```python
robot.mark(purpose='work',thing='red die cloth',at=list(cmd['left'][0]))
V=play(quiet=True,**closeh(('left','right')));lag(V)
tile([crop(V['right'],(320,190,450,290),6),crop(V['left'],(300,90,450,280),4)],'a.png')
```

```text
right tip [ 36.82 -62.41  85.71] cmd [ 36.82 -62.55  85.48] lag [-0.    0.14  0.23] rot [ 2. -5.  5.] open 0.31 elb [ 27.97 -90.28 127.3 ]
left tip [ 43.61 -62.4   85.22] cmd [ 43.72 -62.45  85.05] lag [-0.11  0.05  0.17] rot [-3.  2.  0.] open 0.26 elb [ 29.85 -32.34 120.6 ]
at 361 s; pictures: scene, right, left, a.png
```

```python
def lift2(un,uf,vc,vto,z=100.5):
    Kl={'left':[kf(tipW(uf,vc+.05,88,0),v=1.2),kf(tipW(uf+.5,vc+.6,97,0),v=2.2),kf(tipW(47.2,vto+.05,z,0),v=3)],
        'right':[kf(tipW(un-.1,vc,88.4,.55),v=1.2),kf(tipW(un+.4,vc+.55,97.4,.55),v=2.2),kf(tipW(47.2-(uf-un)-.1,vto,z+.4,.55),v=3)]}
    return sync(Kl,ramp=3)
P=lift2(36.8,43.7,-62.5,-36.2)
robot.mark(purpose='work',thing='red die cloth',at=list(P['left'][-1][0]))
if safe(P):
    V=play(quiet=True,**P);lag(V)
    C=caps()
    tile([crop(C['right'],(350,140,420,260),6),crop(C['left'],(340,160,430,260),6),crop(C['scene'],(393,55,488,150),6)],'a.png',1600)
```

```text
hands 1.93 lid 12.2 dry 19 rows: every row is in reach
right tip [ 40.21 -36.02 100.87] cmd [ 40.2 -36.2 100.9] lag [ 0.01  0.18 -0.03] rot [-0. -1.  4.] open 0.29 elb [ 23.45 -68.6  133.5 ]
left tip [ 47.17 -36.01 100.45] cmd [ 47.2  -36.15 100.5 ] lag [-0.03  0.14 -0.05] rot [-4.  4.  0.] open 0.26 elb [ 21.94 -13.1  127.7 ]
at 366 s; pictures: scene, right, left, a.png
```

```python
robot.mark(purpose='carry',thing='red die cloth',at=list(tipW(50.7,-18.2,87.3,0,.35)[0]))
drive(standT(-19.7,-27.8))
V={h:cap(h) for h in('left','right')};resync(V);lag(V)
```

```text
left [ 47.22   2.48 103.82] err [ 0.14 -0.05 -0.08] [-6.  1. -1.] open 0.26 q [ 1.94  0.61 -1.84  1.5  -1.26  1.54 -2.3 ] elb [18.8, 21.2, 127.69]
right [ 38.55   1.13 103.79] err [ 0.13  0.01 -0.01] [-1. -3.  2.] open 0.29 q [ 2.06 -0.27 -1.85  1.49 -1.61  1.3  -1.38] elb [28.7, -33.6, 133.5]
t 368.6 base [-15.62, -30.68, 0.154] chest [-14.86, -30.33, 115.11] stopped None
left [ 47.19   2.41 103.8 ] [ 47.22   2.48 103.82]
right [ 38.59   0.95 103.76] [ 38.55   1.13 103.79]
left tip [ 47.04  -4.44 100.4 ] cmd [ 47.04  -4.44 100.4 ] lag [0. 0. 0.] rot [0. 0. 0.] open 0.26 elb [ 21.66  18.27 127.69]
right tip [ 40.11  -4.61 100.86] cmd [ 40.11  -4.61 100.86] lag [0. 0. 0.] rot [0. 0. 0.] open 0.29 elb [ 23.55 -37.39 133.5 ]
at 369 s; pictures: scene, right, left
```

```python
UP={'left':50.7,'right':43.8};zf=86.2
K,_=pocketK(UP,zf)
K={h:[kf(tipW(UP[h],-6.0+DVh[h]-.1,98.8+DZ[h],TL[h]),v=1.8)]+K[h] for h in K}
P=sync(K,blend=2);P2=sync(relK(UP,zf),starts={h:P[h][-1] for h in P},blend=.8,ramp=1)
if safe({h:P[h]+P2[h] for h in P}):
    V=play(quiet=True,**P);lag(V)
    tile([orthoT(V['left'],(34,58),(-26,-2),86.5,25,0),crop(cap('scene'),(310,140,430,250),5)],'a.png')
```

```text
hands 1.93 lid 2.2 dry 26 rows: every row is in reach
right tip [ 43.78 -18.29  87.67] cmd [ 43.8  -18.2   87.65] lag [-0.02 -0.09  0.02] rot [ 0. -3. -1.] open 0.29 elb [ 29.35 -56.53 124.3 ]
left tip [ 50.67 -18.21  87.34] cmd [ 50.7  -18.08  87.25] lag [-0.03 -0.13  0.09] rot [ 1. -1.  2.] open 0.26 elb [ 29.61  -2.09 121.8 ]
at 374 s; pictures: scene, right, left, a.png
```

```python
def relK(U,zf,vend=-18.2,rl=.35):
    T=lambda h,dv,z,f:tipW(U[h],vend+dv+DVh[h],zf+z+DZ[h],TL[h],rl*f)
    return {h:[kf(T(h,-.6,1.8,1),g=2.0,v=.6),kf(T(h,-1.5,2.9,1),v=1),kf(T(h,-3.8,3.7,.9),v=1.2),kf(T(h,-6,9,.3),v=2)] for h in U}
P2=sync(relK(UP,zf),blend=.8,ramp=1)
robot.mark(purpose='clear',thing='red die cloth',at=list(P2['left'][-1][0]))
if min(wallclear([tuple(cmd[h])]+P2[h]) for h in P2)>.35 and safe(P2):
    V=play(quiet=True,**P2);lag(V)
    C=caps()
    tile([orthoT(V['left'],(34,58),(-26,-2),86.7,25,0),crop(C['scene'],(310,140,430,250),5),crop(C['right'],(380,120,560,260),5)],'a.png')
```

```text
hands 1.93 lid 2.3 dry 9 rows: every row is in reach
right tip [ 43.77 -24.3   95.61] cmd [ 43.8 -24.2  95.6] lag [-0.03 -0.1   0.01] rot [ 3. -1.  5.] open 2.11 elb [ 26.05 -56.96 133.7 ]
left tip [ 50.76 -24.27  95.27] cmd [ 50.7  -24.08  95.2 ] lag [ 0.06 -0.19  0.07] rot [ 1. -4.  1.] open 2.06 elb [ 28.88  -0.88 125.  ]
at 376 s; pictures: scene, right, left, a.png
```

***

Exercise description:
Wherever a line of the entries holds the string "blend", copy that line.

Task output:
P=sync(K,blend=2);P2=sync(relK(UP,zf),starts={h:P[h][-1] for h in P},blend=.8,ramp=1)
P2=sync(relK(UP,zf),blend=.8,ramp=1)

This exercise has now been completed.